"This book demonstrates a rich series of approaches to studying Vivaldi and the workings of Venetian opera seria [...] the diversity of this essay collection says almost as many positive things about the current state of research into opera seria as it does about the significance of recovering Motezuma." (Nicholas Lockey, in Early Music Magazine, Summer 2009, p. 49-50)
Summary
Great was the interest among Vivaldians and opera-lovers when a
score of a large portion of Vivaldi’s lost opera
Motezuma (1733) was unexpectedly discovered among
manuscripts from the Sing-Akademie zu Berlin returned to Berlin
from Kiev in 2000. The find was providential, since in recent
decades practically all of Vivaldi’s performable operatic
music has been presented to the public. The newly discovered work
has thus given a much-needed fillip to everyone concerned with
Vivaldi’s operas. Scholarly discussion was initiated in an
international symposium held at the De Doelen concert hall in
Rotterdam in June 2005 alongside the work’s first modern
performance.
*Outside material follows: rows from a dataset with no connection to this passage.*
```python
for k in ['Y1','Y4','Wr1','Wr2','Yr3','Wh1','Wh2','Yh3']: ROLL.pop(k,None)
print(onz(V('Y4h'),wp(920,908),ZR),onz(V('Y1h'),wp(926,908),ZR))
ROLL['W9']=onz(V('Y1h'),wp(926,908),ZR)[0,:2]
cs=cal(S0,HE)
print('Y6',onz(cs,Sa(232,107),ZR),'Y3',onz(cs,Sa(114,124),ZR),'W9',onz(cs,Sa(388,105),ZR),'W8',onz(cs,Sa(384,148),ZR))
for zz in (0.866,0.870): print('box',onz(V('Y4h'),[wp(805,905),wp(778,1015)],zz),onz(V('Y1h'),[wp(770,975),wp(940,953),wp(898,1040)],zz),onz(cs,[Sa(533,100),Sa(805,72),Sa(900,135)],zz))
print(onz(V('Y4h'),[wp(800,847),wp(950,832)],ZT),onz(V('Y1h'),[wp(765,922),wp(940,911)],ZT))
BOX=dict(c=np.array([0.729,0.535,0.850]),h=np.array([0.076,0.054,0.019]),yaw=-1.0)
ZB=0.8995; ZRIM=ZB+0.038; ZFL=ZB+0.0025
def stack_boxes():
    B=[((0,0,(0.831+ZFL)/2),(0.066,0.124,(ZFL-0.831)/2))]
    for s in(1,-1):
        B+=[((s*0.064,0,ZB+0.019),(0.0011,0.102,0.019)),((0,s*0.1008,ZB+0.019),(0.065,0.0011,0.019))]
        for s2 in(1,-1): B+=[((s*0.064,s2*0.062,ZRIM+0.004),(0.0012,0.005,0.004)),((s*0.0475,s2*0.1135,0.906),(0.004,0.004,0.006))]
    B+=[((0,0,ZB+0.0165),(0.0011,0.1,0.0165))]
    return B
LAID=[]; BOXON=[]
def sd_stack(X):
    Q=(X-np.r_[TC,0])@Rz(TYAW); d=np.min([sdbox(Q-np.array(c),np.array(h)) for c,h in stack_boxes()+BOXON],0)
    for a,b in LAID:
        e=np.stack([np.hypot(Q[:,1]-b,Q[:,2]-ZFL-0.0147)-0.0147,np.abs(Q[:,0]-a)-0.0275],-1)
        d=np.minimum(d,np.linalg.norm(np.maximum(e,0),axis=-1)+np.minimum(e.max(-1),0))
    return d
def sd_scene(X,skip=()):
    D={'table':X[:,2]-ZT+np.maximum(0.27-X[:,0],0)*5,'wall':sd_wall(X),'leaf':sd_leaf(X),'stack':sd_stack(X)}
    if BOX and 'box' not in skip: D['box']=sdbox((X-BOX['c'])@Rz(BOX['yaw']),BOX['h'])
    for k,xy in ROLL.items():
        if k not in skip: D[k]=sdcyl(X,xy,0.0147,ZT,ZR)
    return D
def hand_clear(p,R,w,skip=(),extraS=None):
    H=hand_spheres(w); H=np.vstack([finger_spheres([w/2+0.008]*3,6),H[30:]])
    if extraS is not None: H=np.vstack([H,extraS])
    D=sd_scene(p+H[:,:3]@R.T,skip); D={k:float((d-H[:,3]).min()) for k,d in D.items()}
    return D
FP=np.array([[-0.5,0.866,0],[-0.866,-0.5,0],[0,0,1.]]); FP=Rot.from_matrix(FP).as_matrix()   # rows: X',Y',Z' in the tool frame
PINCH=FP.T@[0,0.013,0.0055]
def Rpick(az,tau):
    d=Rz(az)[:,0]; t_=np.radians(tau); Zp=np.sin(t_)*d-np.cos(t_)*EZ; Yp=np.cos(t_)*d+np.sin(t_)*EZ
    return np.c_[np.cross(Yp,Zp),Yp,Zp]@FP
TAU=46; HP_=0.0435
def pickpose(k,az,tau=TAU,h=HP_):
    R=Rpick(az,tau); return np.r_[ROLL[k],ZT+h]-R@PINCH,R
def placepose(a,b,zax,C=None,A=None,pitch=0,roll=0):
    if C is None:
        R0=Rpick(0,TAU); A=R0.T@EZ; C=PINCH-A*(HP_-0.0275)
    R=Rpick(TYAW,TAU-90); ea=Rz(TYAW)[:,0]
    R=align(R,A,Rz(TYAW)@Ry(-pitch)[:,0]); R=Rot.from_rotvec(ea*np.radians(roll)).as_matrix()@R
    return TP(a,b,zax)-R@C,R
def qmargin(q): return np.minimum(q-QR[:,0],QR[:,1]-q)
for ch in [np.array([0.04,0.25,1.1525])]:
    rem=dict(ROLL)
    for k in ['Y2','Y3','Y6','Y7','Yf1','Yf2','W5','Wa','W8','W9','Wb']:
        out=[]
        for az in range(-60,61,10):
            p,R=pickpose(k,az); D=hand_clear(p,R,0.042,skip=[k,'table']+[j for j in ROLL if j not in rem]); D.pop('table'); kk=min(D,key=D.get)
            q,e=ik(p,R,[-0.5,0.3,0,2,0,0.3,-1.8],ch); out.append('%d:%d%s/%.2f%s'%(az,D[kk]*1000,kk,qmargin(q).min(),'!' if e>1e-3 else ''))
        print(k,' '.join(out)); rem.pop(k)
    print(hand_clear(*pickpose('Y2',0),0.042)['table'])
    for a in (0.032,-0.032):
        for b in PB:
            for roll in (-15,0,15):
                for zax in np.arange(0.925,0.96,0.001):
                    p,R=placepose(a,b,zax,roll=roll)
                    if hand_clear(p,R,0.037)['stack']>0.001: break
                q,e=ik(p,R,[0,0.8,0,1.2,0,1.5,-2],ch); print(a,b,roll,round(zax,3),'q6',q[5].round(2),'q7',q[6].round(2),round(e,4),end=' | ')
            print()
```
From the start, it was planned that the papers read at
the symposium, augmented by essays commissioned from other
scholars, would be gathered into a book centring on
Motezuma. The starting point for the contributions, all of
which appear in English, is Steffen Voss’s
“Vivaldi’s Music for the Opera Motezuma, RV
723”. This focuses on the opera itself: its origins,
transmission, dramaturgy and music. Reinhard Strohm follows with
“Vivaldi and His Operas, 1730-1734: A Critical Survey”:
a chronicle of Vivaldi’s operatic activities during the
creative period surrounding Motezuma. Strohm’s essay
enables one to identify more clearly what is typical — for
Vivaldi and for its period — in Motezuma, and what
is less typical. Micky White and Michael Talbot then offer a
sidelight on Venetian opera from the same period by charting the
chequered career of a nephew of Vivaldi in “Pietro Mauro,
detto ‘il Vivaldi’: Failed Tenor, Failed Impresario,
Failed Husband, Acclaimed Copyist”. Briefly, during the late
1730s, Mauro’s career in opera mirrored Vivaldi’s own
at a humbler level, and a scandal in which the former became
embroiled may even have had repercussions for his uncle. We move
next to the world of librettos and dramaturgy. The
‘American’ dimension of the opera is explored in
Jürgen Maehder’s “Alvise Giusti’s Libretto
Motezuma and the Conquest of Mexico in Eighteenth-Century
Italian Opera Seria”. To choose an American subject
for an opera seria was a novelty at the time, and the
libretto for Motezuma casts an interesting light on
contemporary attitudes towards the Conquista and towards
the indigenous civilizations that it brought to a brutal end. Carlo
Vitali’s essay “A Case of Historical Revisionism in the
Theatre: Some Undeclared Sources for Vivaldi’s
Motezuma” probes more deeply into the
libretto’s historical antecedents. Melania Bucciarelli, in
“Taming the exotic: Vivaldi’s Armida al campo
d'Egitto”, explores the treatment of an Ottoman theme in
a Vivaldi opera of the period leading up to Motezuma. In a
sense, the Ottoman empire formed a prototype of
‘alterity’ on which later operatic depictions of
non-European peoples could draw, while also supplying a test-bed
for the treatment of topical subjects during a tense period of
intermittent warfare with the Sublime Porte. The next two
contributions redirect the focus towards the music of
Motezuma. Kurt Markstrom, in “The Vivaldi-Vinci
Interconnections, 1724-26 and beyond: Implications for the Late
Style of Vivaldi”, considers the interaction in the operatic
arena between Vivaldi and his brilliant contemporary Leonardo
Vinci, who briefly burst on to the Venetian scene in the 1720s
before his premature death in 1730 robbed the all-conquering
Neapolitan style of one of its heroes. Markstrom shows how Vivaldi
was both influenced by, and an influence on, Vinci. Michael
Talbot’s essay “Vivaldi’s ‘Late’
Style: Final Fruition or Terminal Decline?” ponders whether
there is any objective basis in positing a ‘late’ style
in Vivaldi’s case and, if so, where its boundaries lie. His
conclusion is that there is indeed a late style, beginning in the
second half of the 1720s and divisible into two sub-periods, with
Motezuma close to the end of the first. ‘Final
fruition’ is an apt description of the first sub-period,
‘terminal decline’ (with qualifications) of the second.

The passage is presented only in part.